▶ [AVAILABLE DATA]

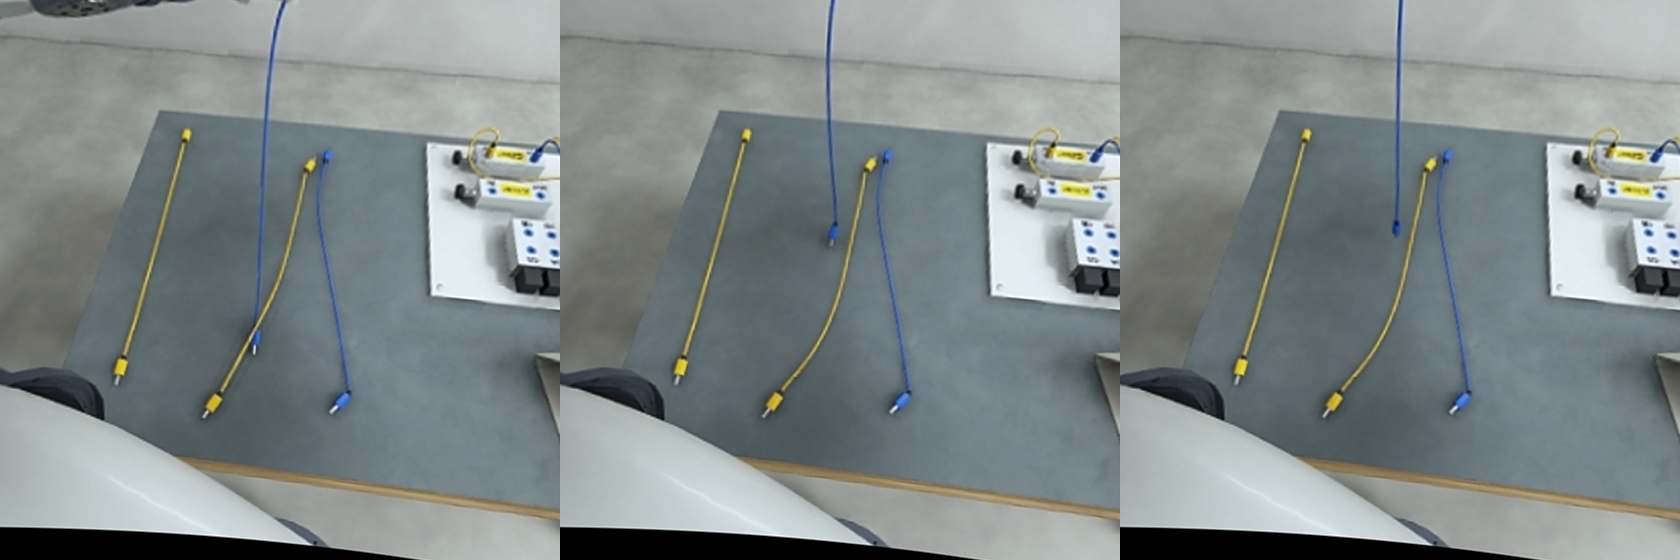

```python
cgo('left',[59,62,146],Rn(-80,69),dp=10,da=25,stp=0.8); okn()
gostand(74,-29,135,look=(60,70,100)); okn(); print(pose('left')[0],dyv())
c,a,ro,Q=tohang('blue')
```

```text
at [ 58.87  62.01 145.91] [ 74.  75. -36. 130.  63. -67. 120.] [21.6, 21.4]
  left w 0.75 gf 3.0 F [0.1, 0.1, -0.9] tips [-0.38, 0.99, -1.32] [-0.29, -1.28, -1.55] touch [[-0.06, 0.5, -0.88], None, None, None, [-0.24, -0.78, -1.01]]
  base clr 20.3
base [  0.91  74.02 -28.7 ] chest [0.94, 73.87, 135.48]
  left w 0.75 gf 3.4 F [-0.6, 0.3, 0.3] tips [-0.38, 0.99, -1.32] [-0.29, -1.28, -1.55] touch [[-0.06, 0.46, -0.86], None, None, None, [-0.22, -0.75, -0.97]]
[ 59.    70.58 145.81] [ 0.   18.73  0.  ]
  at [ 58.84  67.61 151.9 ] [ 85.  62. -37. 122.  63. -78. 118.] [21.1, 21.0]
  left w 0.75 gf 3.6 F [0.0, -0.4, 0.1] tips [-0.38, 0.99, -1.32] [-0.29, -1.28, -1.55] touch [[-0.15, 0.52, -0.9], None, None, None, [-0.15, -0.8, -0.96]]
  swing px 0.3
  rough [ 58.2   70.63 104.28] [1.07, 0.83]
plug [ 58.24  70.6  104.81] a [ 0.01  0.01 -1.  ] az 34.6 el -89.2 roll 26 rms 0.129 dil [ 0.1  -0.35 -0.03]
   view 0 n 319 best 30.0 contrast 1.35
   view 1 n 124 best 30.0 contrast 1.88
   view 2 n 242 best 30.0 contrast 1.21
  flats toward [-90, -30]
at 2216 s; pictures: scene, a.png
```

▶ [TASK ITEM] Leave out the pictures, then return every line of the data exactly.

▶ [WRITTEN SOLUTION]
```python
cgo('left',[59,62,146],Rn(-80,69),dp=10,da=25,stp=0.8); okn()
gostand(74,-29,135,look=(60,70,100)); okn(); print(pose('left')[0],dyv())
c,a,ro,Q=tohang('blue')
```

```text
at [ 58.87  62.01 145.91] [ 74.  75. -36. 130.  63. -67. 120.] [21.6, 21.4]
  left w 0.75 gf 3.0 F [0.1, 0.1, -0.9] tips [-0.38, 0.99, -1.32] [-0.29, -1.28, -1.55] touch [[-0.06, 0.5, -0.88], None, None, None, [-0.24, -0.78, -1.01]]
  base clr 20.3
base [  0.91  74.02 -28.7 ] chest [0.94, 73.87, 135.48]
  left w 0.75 gf 3.4 F [-0.6, 0.3, 0.3] tips [-0.38, 0.99, -1.32] [-0.29, -1.28, -1.55] touch [[-0.06, 0.46, -0.86], None, None, None, [-0.22, -0.75, -0.97]]
[ 59.    70.58 145.81] [ 0.   18.73  0.  ]
  at [ 58.84  67.61 151.9 ] [ 85.  62. -37. 122.  63. -78. 118.] [21.1, 21.0]
  left w 0.75 gf 3.6 F [0.0, -0.4, 0.1] tips [-0.38, 0.99, -1.32] [-0.29, -1.28, -1.55] touch [[-0.15, 0.52, -0.9], None, None, None, [-0.15, -0.8, -0.96]]
  swing px 0.3
  rough [ 58.2   70.63 104.28] [1.07, 0.83]
plug [ 58.24  70.6  104.81] a [ 0.01  0.01 -1.  ] az 34.6 el -89.2 roll 26 rms 0.129 dil [ 0.1  -0.35 -0.03]
   view 0 n 319 best 30.0 contrast 1.35
   view 1 n 124 best 30.0 contrast 1.88
   view 2 n 242 best 30.0 contrast 1.21
  flats toward [-90, -30]
at 2216 s; pictures: scene, a.png
```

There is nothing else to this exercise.